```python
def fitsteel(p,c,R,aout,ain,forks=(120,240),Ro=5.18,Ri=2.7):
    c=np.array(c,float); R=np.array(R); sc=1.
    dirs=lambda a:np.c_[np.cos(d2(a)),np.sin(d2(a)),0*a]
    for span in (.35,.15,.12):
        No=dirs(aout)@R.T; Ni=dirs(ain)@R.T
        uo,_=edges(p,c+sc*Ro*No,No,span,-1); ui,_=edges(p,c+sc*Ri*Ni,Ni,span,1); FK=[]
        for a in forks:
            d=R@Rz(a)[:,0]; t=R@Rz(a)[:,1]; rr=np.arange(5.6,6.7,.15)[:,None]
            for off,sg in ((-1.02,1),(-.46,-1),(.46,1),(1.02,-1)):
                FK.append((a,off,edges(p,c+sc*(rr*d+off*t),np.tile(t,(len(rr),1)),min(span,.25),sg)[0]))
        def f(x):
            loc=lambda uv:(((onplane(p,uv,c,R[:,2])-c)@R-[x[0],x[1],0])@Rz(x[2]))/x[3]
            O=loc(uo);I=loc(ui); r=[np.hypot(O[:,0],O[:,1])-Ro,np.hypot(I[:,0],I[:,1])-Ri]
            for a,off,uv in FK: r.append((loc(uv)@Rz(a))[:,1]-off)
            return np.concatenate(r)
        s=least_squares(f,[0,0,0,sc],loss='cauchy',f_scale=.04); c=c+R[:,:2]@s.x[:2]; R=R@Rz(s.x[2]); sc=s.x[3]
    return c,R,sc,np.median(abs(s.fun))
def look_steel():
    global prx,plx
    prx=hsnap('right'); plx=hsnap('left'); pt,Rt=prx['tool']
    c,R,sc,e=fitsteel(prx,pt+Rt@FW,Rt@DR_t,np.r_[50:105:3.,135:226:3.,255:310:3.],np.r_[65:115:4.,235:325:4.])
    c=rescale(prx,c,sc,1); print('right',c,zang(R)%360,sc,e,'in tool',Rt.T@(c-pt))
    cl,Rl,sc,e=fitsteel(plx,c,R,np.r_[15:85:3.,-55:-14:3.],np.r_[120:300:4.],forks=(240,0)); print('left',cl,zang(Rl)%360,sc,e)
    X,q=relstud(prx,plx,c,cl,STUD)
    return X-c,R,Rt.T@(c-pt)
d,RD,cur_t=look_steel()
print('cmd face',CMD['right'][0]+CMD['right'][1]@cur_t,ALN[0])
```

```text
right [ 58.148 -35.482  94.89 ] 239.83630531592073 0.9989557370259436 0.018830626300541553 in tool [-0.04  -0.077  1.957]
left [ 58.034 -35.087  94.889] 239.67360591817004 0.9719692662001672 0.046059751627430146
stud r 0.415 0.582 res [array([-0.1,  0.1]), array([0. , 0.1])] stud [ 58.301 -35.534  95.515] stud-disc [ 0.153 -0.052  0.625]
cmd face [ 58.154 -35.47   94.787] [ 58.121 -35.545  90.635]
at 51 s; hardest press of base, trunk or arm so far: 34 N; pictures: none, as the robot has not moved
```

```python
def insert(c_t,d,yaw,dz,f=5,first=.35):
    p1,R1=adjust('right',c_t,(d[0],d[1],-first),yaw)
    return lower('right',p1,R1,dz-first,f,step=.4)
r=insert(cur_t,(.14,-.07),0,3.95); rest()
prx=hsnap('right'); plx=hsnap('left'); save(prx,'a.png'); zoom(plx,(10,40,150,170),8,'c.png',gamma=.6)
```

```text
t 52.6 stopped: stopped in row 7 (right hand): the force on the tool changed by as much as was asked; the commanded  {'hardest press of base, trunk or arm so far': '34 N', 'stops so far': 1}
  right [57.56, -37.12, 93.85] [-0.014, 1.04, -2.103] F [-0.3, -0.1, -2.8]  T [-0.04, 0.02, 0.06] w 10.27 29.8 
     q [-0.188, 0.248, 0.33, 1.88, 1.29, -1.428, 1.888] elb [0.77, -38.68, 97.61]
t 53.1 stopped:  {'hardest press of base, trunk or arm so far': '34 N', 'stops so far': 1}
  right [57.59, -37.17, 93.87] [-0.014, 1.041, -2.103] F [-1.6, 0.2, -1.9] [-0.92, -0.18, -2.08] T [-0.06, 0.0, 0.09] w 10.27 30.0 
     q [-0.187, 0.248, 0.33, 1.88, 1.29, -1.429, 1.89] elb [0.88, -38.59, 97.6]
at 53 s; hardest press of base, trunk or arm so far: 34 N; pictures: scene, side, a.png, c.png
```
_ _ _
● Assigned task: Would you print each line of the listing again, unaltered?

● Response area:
```python
def fitsteel(p,c,R,aout,ain,forks=(120,240),Ro=5.18,Ri=2.7):
    c=np.array(c,float); R=np.array(R); sc=1.
    dirs=lambda a:np.c_[np.cos(d2(a)),np.sin(d2(a)),0*a]
    for span in (.35,.15,.12):
        No=dirs(aout)@R.T; Ni=dirs(ain)@R.T
        uo,_=edges(p,c+sc*Ro*No,No,span,-1); ui,_=edges(p,c+sc*Ri*Ni,Ni,span,1); FK=[]
        for a in forks:
            d=R@Rz(a)[:,0]; t=R@Rz(a)[:,1]; rr=np.arange(5.6,6.7,.15)[:,None]
            for off,sg in ((-1.02,1),(-.46,-1),(.46,1),(1.02,-1)):
                FK.append((a,off,edges(p,c+sc*(rr*d+off*t),np.tile(t,(len(rr),1)),min(span,.25),sg)[0]))
        def f(x):
            loc=lambda uv:(((onplane(p,uv,c,R[:,2])-c)@R-[x[0],x[1],0])@Rz(x[2]))/x[3]
            O=loc(uo);I=loc(ui); r=[np.hypot(O[:,0],O[:,1])-Ro,np.hypot(I[:,0],I[:,1])-Ri]
            for a,off,uv in FK: r.append((loc(uv)@Rz(a))[:,1]-off)
            return np.concatenate(r)
        s=least_squares(f,[0,0,0,sc],loss='cauchy',f_scale=.04); c=c+R[:,:2]@s.x[:2]; R=R@Rz(s.x[2]); sc=s.x[3]
    return c,R,sc,np.median(abs(s.fun))
def look_steel():
    global prx,plx
    prx=hsnap('right'); plx=hsnap('left'); pt,Rt=prx['tool']
    c,R,sc,e=fitsteel(prx,pt+Rt@FW,Rt@DR_t,np.r_[50:105:3.,135:226:3.,255:310:3.],np.r_[65:115:4.,235:325:4.])
    c=rescale(prx,c,sc,1); print('right',c,zang(R)%360,sc,e,'in tool',Rt.T@(c-pt))
    cl,Rl,sc,e=fitsteel(plx,c,R,np.r_[15:85:3.,-55:-14:3.],np.r_[120:300:4.],forks=(240,0)); print('left',cl,zang(Rl)%360,sc,e)
    X,q=relstud(prx,plx,c,cl,STUD)
    return X-c,R,Rt.T@(c-pt)
d,RD,cur_t=look_steel()
print('cmd face',CMD['right'][0]+CMD['right'][1]@cur_t,ALN[0])
```

```text
right [ 58.148 -35.482  94.89 ] 239.83630531592073 0.9989557370259436 0.018830626300541553 in tool [-0.04  -0.077  1.957]
left [ 58.034 -35.087  94.889] 239.67360591817004 0.9719692662001672 0.046059751627430146
stud r 0.415 0.582 res [array([-0.1,  0.1]), array([0. , 0.1])] stud [ 58.301 -35.534  95.515] stud-disc [ 0.153 -0.052  0.625]
cmd face [ 58.154 -35.47   94.787] [ 58.121 -35.545  90.635]
at 51 s; hardest press of base, trunk or arm so far: 34 N; pictures: none, as the robot has not moved
```

```python
def insert(c_t,d,yaw,dz,f=5,first=.35):
    p1,R1=adjust('right',c_t,(d[0],d[1],-first),yaw)
    return lower('right',p1,R1,dz-first,f,step=.4)
r=insert(cur_t,(.14,-.07),0,3.95); rest()
prx=hsnap('right'); plx=hsnap('left'); save(prx,'a.png'); zoom(plx,(10,40,150,170),8,'c.png',gamma=.6)
```

```text
t 52.6 stopped: stopped in row 7 (right hand): the force on the tool changed by as much as was asked; the commanded  {'hardest press of base, trunk or arm so far': '34 N', 'stops so far': 1}
  right [57.56, -37.12, 93.85] [-0.014, 1.04, -2.103] F [-0.3, -0.1, -2.8]  T [-0.04, 0.02, 0.06] w 10.27 29.8 
     q [-0.188, 0.248, 0.33, 1.88, 1.29, -1.428, 1.888] elb [0.77, -38.68, 97.61]
t 53.1 stopped:  {'hardest press of base, trunk or arm so far': '34 N', 'stops so far': 1}
  right [57.59, -37.17, 93.87] [-0.014, 1.041, -2.103] F [-1.6, 0.2, -1.9] [-0.92, -0.18, -2.08] T [-0.06, 0.0, 0.09] w 10.27 30.0 
     q [-0.187, 0.248, 0.33, 1.88, 1.29, -1.429, 1.89] elb [0.88, -38.59, 97.6]
at 53 s; hardest press of base, trunk or arm so far: 34 N; pictures: scene, side, a.png, c.png
```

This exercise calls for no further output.